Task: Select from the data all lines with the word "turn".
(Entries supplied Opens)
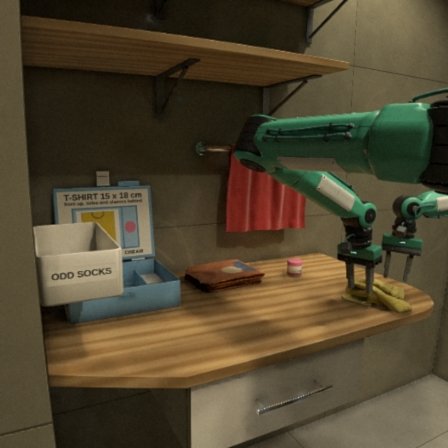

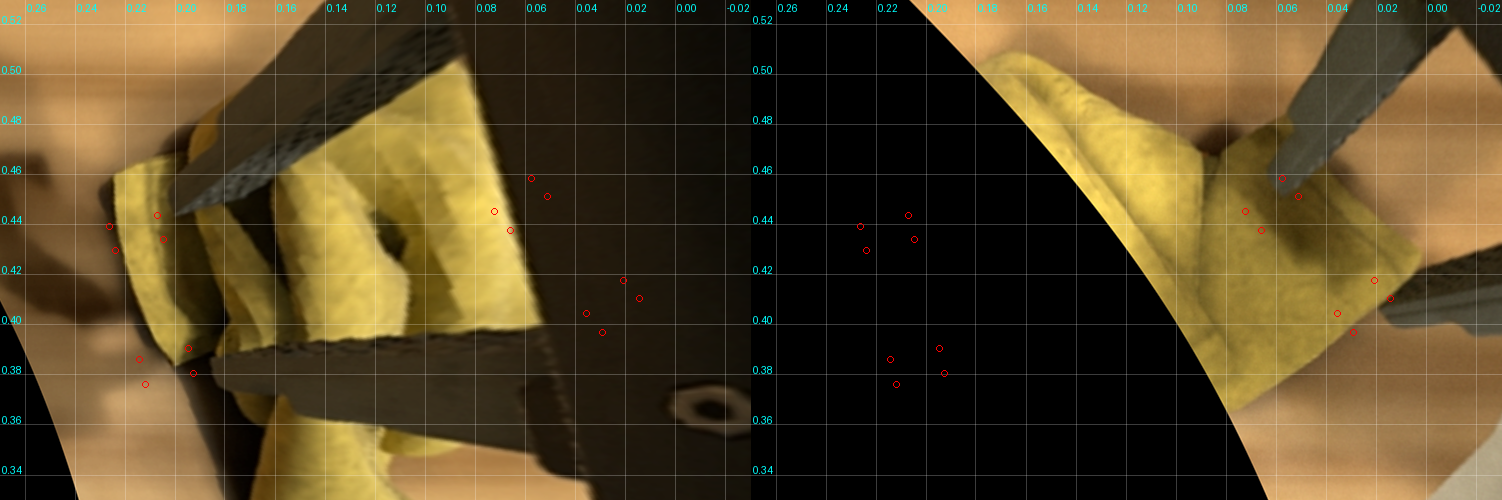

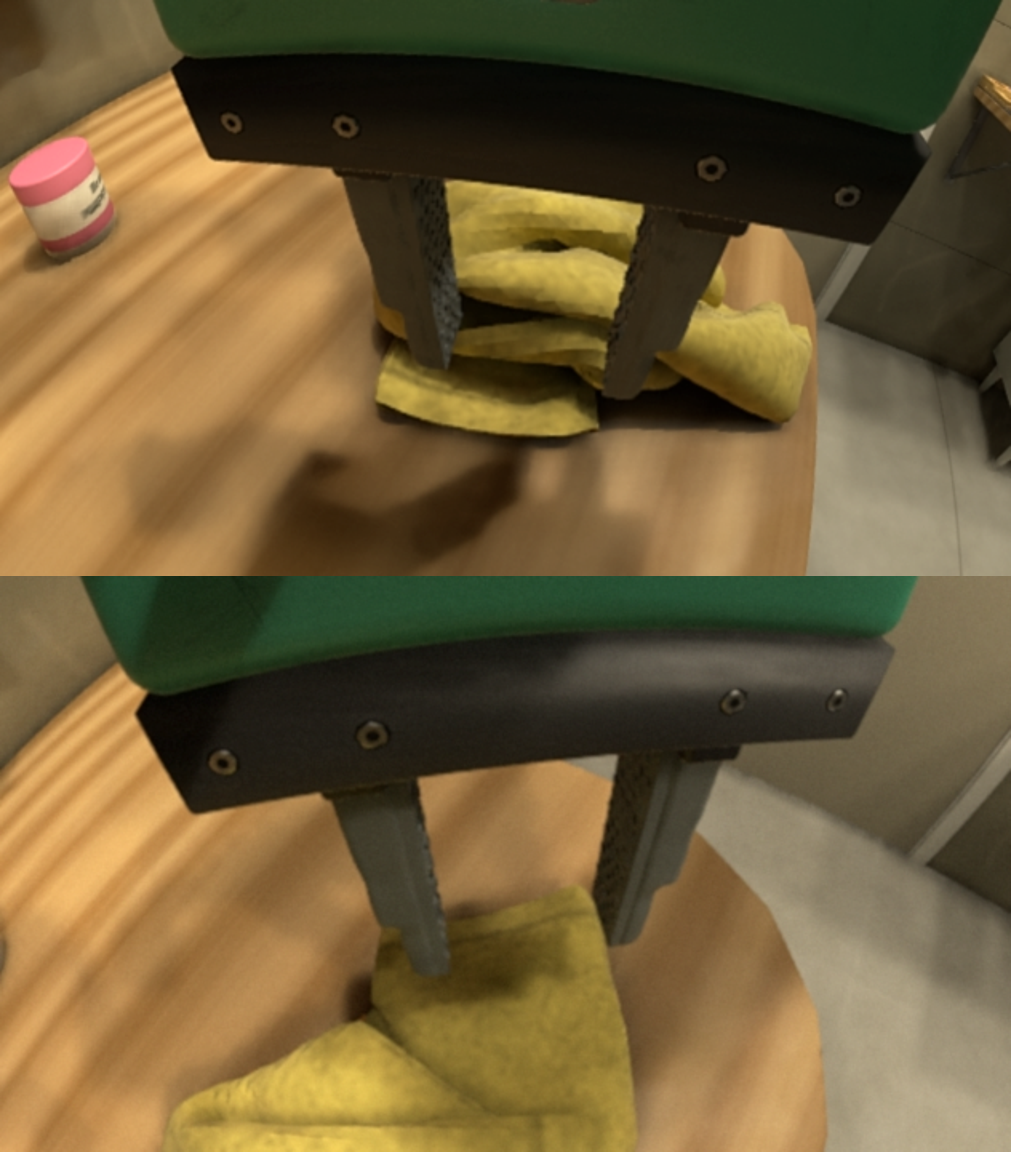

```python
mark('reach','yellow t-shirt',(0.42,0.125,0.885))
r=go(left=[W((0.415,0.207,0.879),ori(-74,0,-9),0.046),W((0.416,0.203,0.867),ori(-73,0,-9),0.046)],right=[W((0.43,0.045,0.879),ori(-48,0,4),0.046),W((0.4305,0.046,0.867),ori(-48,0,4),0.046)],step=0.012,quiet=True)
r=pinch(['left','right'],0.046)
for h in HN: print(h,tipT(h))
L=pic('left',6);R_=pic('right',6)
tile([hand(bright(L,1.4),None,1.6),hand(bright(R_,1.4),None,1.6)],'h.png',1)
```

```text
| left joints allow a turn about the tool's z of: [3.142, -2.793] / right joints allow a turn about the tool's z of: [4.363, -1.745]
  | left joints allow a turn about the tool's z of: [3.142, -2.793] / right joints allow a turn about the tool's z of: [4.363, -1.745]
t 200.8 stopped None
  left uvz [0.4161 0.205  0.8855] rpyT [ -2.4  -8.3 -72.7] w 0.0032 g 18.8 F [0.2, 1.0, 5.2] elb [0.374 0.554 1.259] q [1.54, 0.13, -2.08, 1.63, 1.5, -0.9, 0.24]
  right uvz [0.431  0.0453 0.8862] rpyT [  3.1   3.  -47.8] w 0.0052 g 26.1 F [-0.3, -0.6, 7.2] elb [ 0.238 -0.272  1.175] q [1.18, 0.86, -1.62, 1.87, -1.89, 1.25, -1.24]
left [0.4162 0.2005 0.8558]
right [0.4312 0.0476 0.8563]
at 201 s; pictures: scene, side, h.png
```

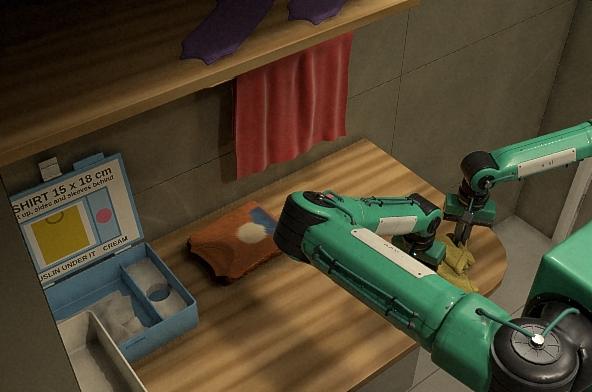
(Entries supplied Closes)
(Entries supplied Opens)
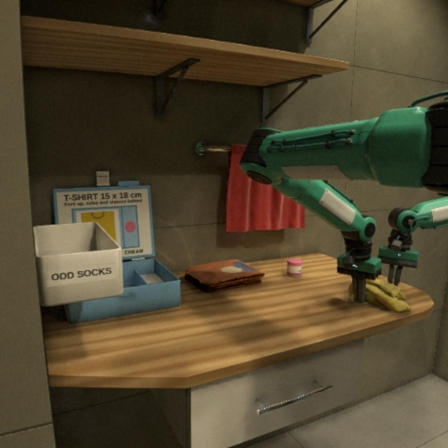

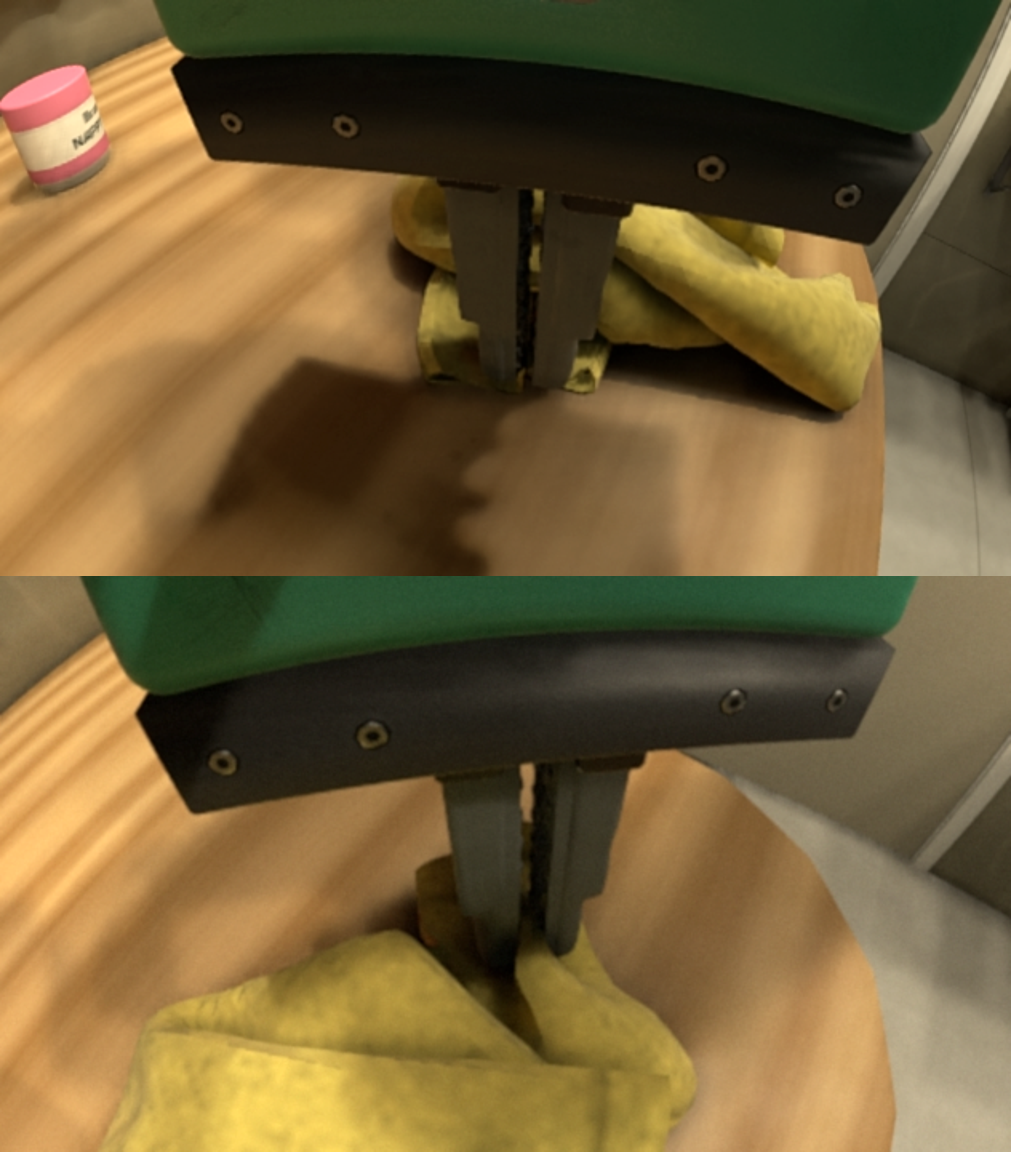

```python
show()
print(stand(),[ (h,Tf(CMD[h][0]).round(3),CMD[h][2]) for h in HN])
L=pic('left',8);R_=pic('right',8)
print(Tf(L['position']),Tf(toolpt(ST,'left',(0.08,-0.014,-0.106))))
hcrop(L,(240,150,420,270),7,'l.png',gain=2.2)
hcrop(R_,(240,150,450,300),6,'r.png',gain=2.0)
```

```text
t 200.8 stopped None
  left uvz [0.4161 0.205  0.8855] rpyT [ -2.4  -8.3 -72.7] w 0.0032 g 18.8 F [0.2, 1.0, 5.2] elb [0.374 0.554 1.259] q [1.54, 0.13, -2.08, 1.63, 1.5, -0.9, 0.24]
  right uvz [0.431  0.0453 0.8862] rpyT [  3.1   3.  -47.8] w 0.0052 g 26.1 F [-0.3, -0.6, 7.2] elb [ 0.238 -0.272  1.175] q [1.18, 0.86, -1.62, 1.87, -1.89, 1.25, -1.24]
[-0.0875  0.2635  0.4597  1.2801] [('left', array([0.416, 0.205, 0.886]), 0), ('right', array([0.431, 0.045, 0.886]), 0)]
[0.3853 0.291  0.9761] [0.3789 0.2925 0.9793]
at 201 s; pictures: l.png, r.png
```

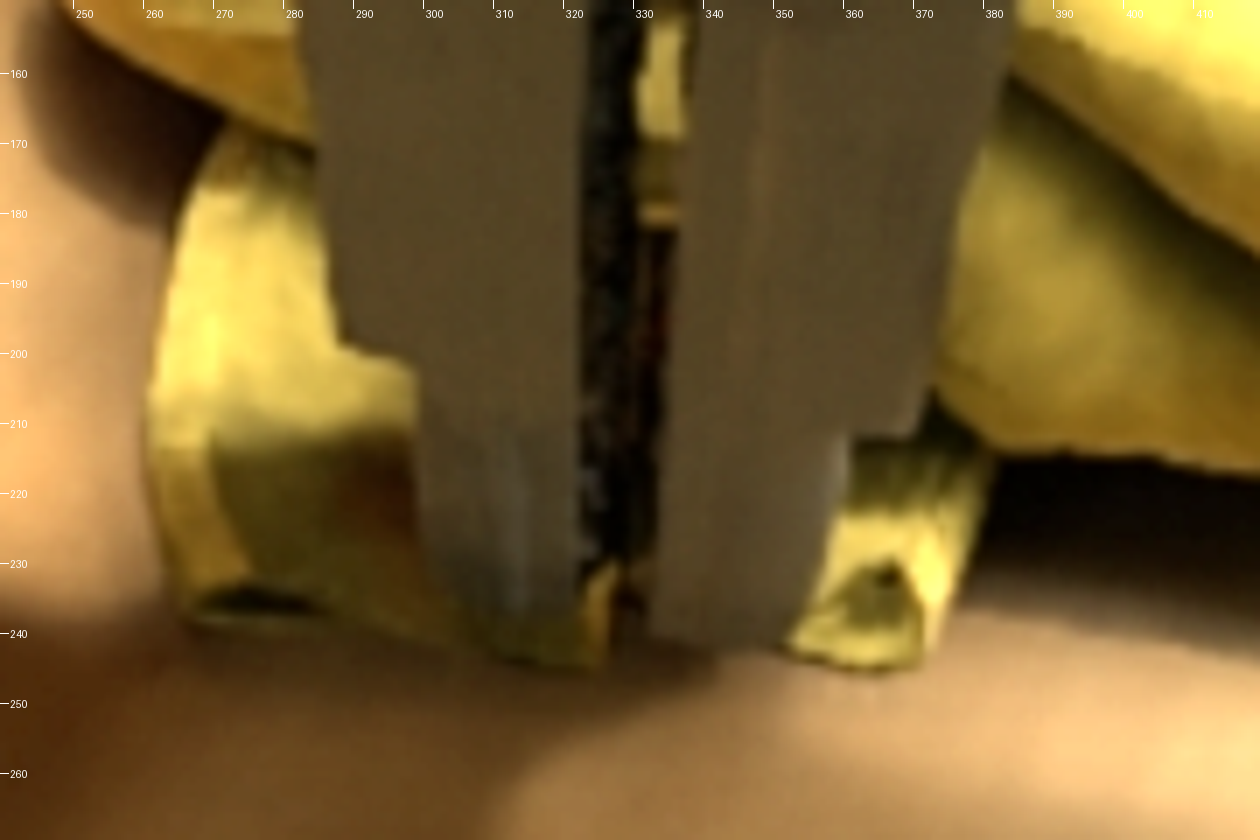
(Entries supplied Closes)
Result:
| left joints allow a turn about the tool's z of: [3.142, -2.793] / right joints allow a turn about the tool's z of: [4.363, -1.745]
  | left joints allow a turn about the tool's z of: [3.142, -2.793] / right joints allow a turn about the tool's z of: [4.363, -1.745]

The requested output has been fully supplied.